Но это еще не все. Еще больше он меня возненавидел, когда мы заговорили о сценарии и я сказал, что история его героя, боцмана Россомахи, — для меня не главное, меня больше интересует настроение и антураж. А Конецкий, штурман дальнего плавания, написал о реальном событии, в котором участвовал сам. И боцман тоже был списан с реального человека. И именно о боцмане, об этом нелюдимом, одиноком моряке написал он свой сценарий.
Я Конецкого возненавидел позже, когда два с половиной месяца вынужден был каждое утро слушать, как он поет (два с половиной месяца мы провели в одной каюте, — изучая материал к фильму, шли на сухогрузе «Леваневский» по Северному морскому пути). Пел он фальшиво, гнусным голосом, всегда одну и ту же песню… А не петь Конецкий не мог — это вошло у него в привычку.
Между прочим. В другом исполнении эту песню я услышал, когда мы вернулись из плавания и пошли в гости к писателю Юрию Нагибину. Там усатый худой парень взял гитару и запел: «Надежда, я вернусь тогда, когда трубач отбой сыграет…» Я тронул парня за плечо и вежливо сказал:
— Я вас очень прошу, пожалуйста, спойте что-нибудь другое. От этой песни меня тошнит.

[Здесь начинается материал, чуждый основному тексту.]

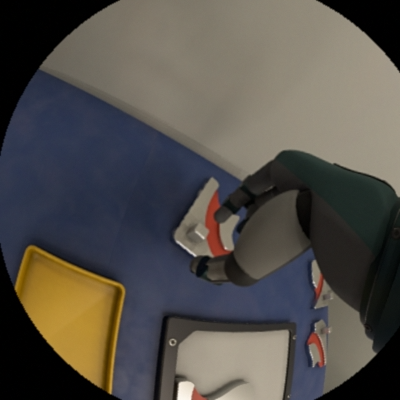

Так я познакомился с Булатом Шалвовичем Окуджавой.
Когда фильм «Путь к причалу» вышел на экраны, Конецкий позвонил и попросил меня срочно приехать в Ленинград.
— Зачем?
— Приедешь — узнаешь.
Он встретил меня и прямо с вокзала повез в сберкассу. Снял с книжки деньги и протянул мне толстую пачку:
— Потиражные за сценарий. Здесь твоя доля — две тысячи триста пятьдесят. Пятьдесят процентов.
Я в той или иной степени работал над всеми сценариями к моим фильмам. Но меньше всего я работал над этим сценарием.
— Я сценарий не писал и денег не возьму, — сказал я и вышел из сберкассы. Конецкий — за мной:
— Ты много придумал.
— Это неважно. Я не написал ни строчки.
Тогда он положил деньги на перила мостика (мы шли по мостику через Мойку), сказал:
— Мне чужие деньги не нужны, — и пошел.
И я сказал:
— И мне не нужны.
И тоже пошел. А деньги лежали на перилах. Две тысячи триста пятьдесят. Машину можно купить, «Победу».
Фанаберии у нас хватило шагов на семь. Подул ветерок, мы развернулись и, как по команде, рванули назад.
Деньги эти мне очень пригодились, потому что следующий фильм я начал снимать только через год, а между фильмами режиссерам зарплату не платят.
В тот день, когда я приехал в Ленинград, Конецкий устроил банкет по случаю получения им письма от президента Франции Шарля де Голля. Книга Конецкого уже была переведена на многие языки, он был выдвинут на Гонкуровскую премию, и сам генерал де Голль, президент Франции, прислал Конецкому письмо, в котором благодарил и хвалил его. (Конецкий до этого послал де Голлю свою книжку на французском.)